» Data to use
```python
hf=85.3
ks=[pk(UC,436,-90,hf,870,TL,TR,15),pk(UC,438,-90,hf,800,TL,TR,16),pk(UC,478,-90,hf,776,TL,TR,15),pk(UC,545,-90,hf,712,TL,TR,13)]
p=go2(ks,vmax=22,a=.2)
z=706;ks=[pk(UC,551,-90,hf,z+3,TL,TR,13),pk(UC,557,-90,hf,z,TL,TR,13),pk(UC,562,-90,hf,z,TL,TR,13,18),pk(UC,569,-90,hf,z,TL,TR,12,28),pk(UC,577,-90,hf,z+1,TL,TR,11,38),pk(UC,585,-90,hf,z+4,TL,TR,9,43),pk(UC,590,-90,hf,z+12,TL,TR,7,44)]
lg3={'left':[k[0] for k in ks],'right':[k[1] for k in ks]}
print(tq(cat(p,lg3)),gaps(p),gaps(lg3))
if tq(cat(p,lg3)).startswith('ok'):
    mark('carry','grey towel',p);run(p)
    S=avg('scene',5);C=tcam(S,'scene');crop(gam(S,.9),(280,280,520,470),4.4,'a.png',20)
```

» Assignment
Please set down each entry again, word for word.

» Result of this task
```python
hf=85.3
ks=[pk(UC,436,-90,hf,870,TL,TR,15),pk(UC,438,-90,hf,800,TL,TR,16),pk(UC,478,-90,hf,776,TL,TR,15),pk(UC,545,-90,hf,712,TL,TR,13)]
p=go2(ks,vmax=22,a=.2)
z=706;ks=[pk(UC,551,-90,hf,z+3,TL,TR,13),pk(UC,557,-90,hf,z,TL,TR,13),pk(UC,562,-90,hf,z,TL,TR,13,18),pk(UC,569,-90,hf,z,TL,TR,12,28),pk(UC,577,-90,hf,z+1,TL,TR,11,38),pk(UC,585,-90,hf,z+4,TL,TR,9,43),pk(UC,590,-90,hf,z+12,TL,TR,7,44)]
lg3={'left':[k[0] for k in ks],'right':[k[1] for k in ks]}
print(tq(cat(p,lg3)),gaps(p),gaps(lg3))
if tq(cat(p,lg3)).startswith('ok'):
    mark('carry','grey towel',p);run(p)
    S=avg('scene',5);C=tcam(S,'scene');crop(gam(S,.9),(280,280,520,470),4.4,'a.png',20)
```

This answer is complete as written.